Although trichotillomania may be multidetermined, its onset has been linked to stressful situations in more than 25% of all cases. Disturbances in mother–child relationships, fear of being left alone, and recent object loss are often cited as important contributing factors. Neurobiological investigations show evidence of abnormal patterns of brain neurotransmitters (serotonin) and involvement of the parts of the brain called the basal ganglia and frontal lobes, similar to that seen in people with OCD and Tourette's syndrome. Baseline levels of amino acids in spinal fluid (cerebrol spinal fluid 5-hydroxyindoleacetic acid levels) in individuals with trichotillomania seem to correlate with response to serotonin reuptake inhibitors.
Incidences of Trichotillomania have also been reported in conjunction with episodes of child abuse. Incidence is generally greater in females than males.
Medical complications of trichotillomania can include infection and scarring at the site, change in color or texture of the hair, slowed or stopped hair growth, and indirect complications leading to fear of embarrassment such as avoiding physical examinations, and the like. Repetitive arm and hand movements involved in hair pulling can cause carpal tunnel syndrome and other neuromuscular disorders. Psychiatric comorbidities (conditions occurring at the same time) include major depression, generalized anxiety disorder, eating disorder, Tourette's syndrome, body dysmorphic disorder, alcohol or other substance dependence and abuse, simple or social phobia.

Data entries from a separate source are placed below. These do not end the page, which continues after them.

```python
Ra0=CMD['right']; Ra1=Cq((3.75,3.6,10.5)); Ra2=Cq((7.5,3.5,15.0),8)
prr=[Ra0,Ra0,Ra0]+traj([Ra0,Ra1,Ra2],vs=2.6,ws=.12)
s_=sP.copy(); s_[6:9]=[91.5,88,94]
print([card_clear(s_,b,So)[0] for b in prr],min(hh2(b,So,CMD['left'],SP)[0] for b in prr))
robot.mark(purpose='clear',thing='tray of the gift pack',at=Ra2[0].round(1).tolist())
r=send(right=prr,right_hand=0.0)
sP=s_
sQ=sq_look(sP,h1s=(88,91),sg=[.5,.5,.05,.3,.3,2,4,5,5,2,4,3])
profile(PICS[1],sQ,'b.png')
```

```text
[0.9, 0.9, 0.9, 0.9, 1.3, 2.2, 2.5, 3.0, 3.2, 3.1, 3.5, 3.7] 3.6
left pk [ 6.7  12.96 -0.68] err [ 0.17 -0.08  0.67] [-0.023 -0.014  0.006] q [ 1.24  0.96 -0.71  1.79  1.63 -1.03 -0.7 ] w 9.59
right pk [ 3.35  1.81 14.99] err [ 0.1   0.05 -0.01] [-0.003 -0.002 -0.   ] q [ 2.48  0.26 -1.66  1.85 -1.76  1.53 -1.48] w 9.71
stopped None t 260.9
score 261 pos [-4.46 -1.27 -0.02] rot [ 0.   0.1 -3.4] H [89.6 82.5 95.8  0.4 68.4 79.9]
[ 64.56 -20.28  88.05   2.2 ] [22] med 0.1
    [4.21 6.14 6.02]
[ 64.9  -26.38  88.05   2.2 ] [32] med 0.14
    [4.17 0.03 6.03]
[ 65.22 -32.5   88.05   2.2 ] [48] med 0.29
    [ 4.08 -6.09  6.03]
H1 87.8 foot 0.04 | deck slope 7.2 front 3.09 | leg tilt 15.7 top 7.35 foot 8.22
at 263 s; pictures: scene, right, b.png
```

Trichotillomania is a type of compulsive behavior, meaning that people with the condition feel an overwhelming urge to pull their hair. They also may have other compulsive habits, such as nail biting or skin picking. Some also have problems like depression, anxiety, or obsessive-compulsive disorder (OCD). Compulsive behaviors like trichotillomania involve brain chemistry and may be genetic.
Up to 98% of patients with trichotillomania try to resist urges to pull, and may use barriers, such as hats, wigs, mittens, or tape, or alternative activities (knitting, sitting on hands) to decrease pulling. These attempts are generally unsuccessful.